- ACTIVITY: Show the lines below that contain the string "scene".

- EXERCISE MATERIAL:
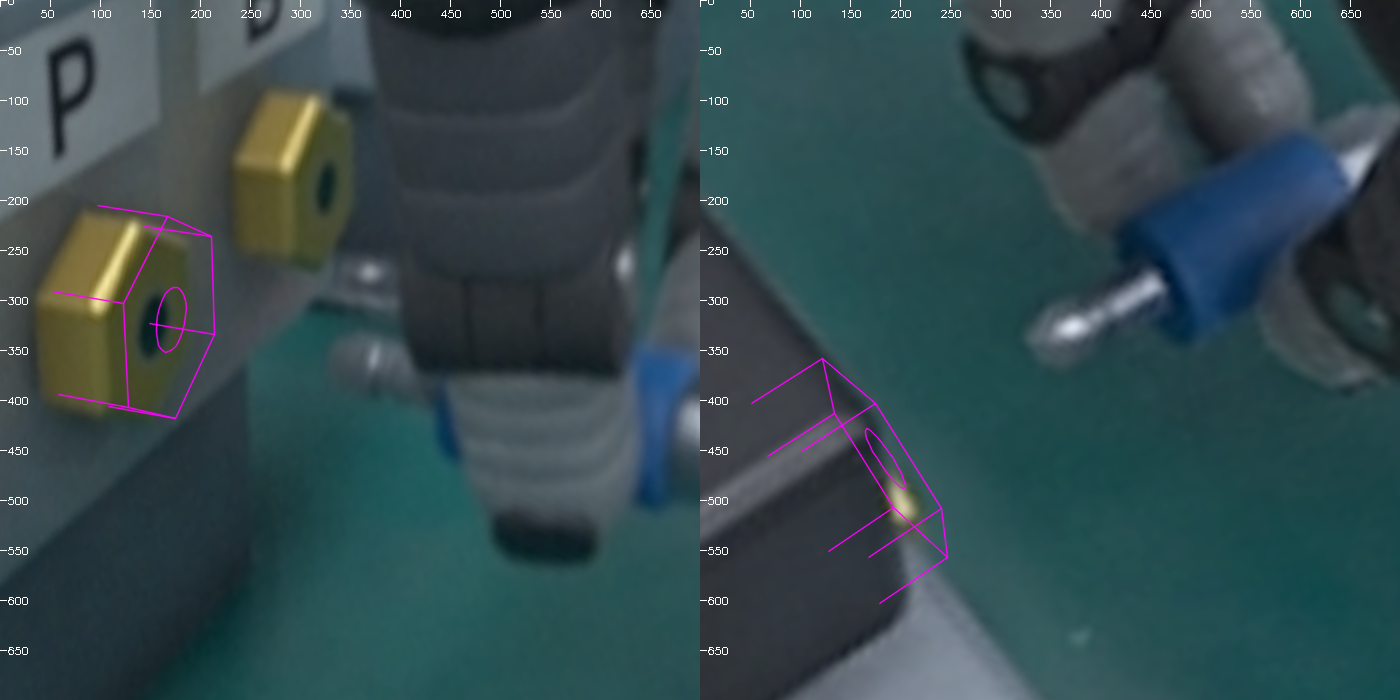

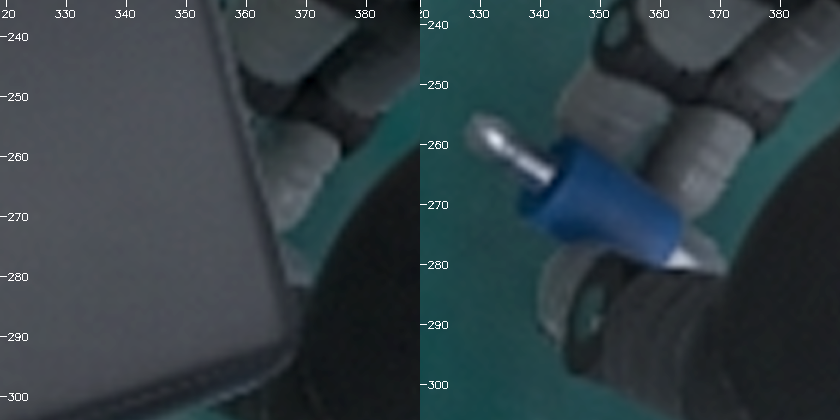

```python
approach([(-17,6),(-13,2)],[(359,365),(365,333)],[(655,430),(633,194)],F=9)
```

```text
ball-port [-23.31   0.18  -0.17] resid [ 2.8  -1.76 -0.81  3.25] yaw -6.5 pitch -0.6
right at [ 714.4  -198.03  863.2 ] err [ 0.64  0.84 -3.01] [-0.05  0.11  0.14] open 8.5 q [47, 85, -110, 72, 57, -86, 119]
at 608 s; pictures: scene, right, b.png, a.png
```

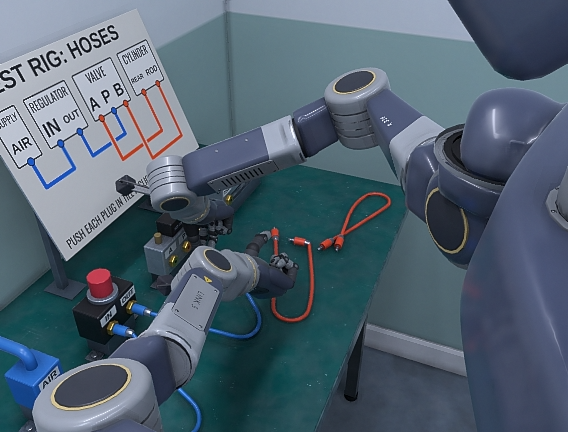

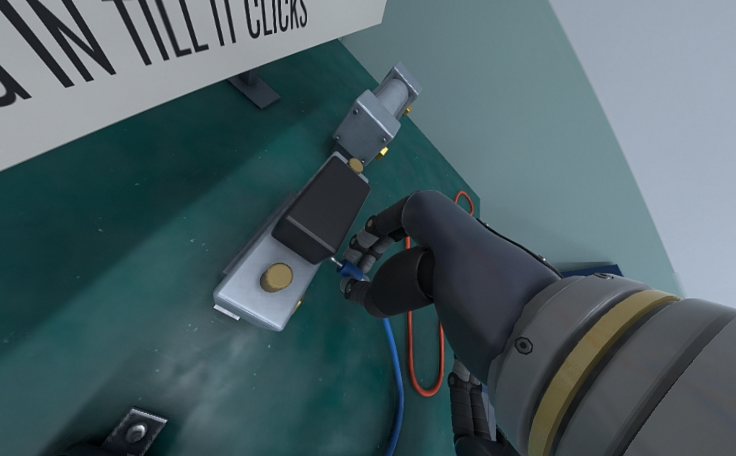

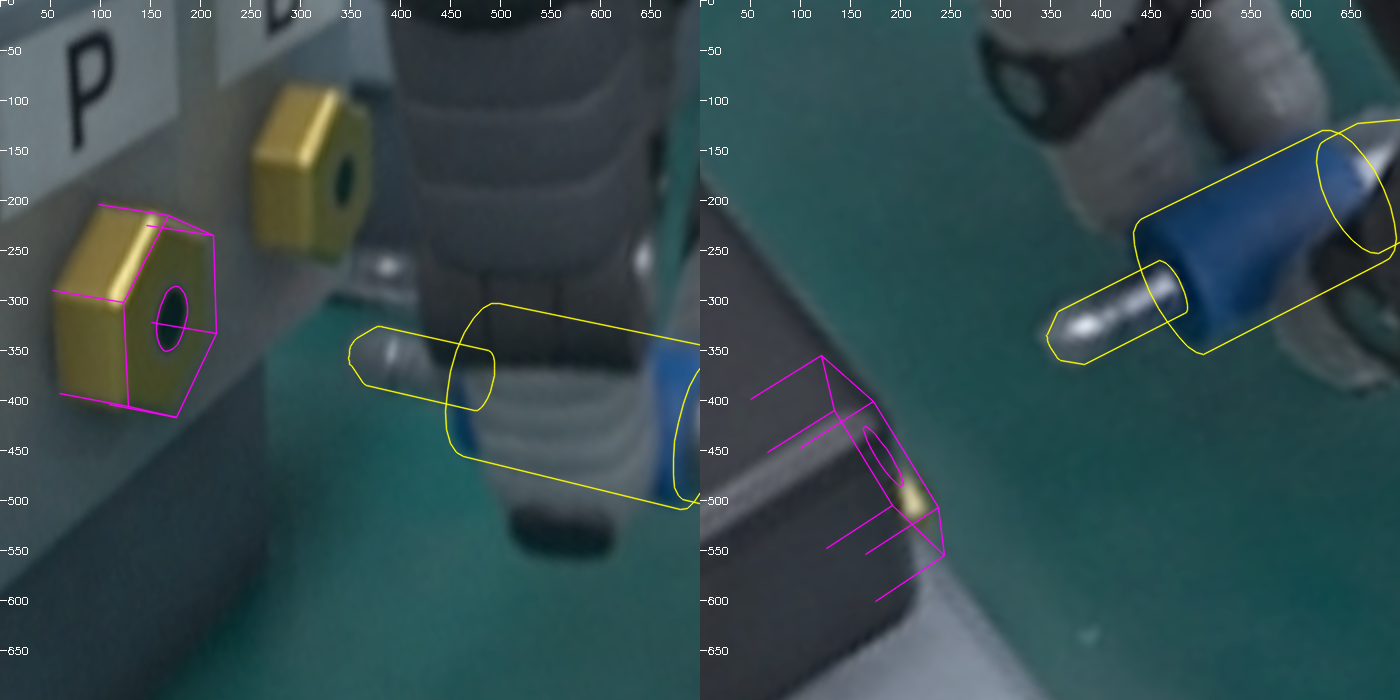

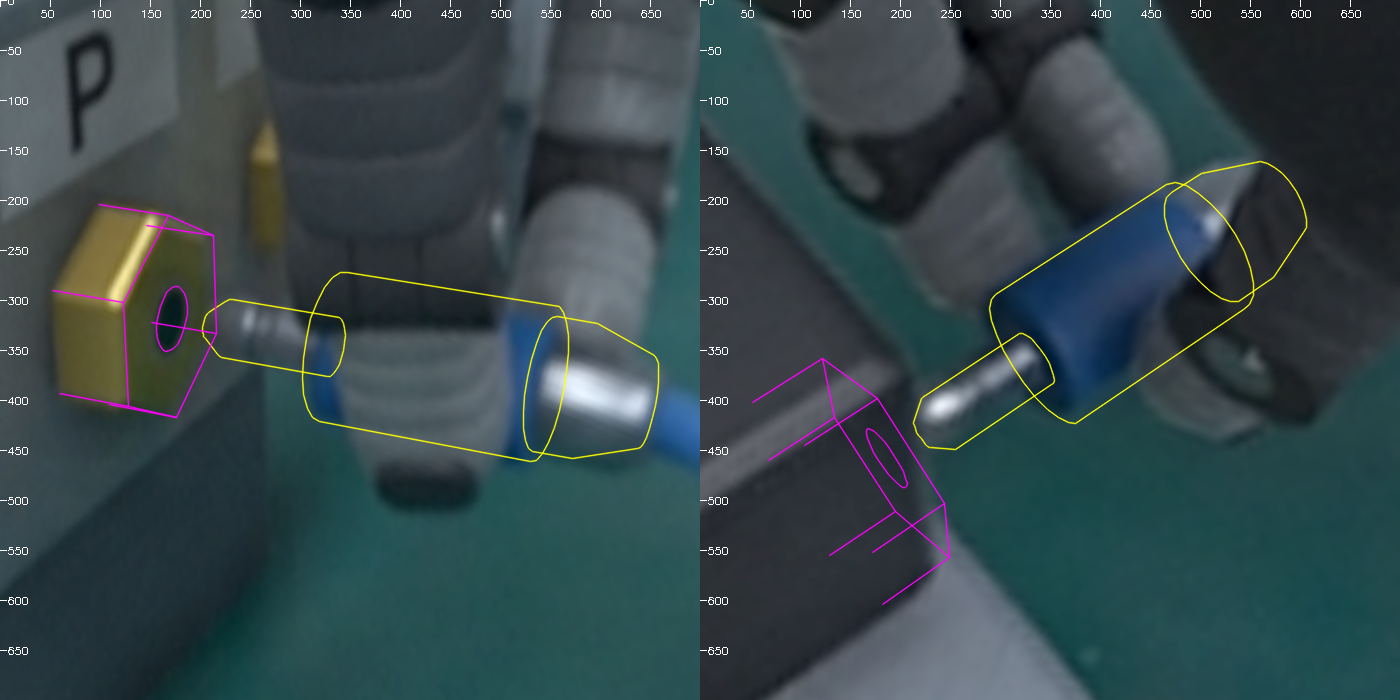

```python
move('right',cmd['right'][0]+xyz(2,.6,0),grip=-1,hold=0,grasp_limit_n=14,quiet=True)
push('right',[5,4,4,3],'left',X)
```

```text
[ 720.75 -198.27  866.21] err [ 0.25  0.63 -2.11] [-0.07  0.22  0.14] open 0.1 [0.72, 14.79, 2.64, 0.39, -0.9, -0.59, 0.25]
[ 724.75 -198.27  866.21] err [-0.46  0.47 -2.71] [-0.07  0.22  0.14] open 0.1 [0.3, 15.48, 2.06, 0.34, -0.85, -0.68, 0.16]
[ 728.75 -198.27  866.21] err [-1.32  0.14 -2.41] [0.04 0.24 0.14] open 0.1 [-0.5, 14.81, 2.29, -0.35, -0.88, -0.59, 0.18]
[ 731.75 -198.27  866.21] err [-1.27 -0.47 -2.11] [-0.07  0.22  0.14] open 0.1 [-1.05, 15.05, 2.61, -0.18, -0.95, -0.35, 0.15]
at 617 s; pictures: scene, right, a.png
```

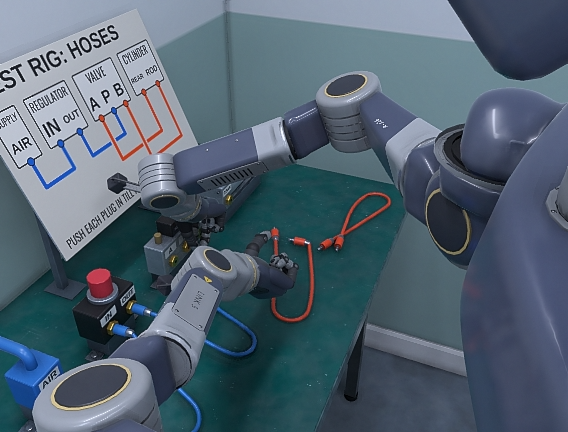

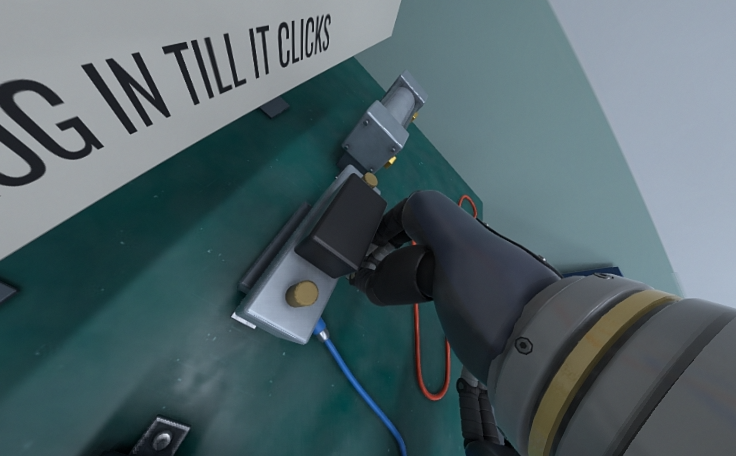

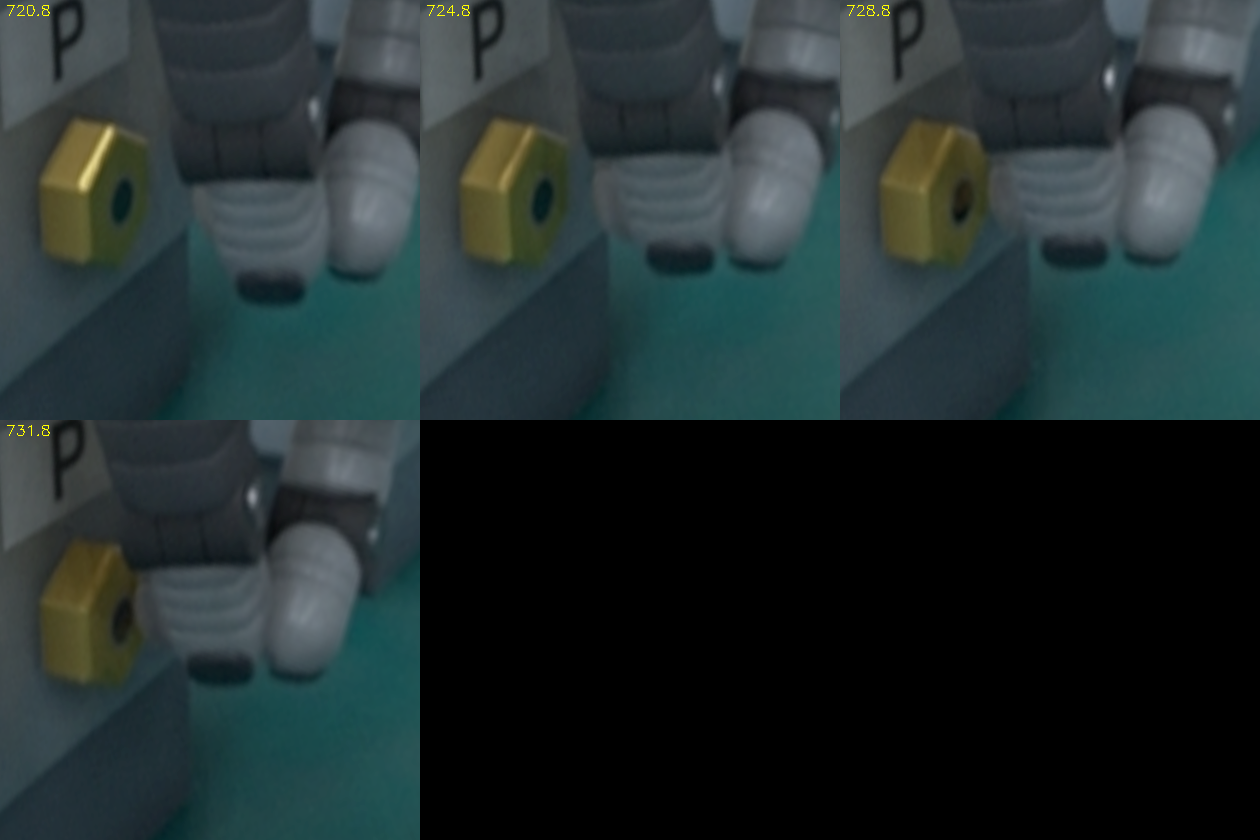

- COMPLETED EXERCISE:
at 608 s; pictures: scene, right, b.png, a.png
at 617 s; pictures: scene, right, a.png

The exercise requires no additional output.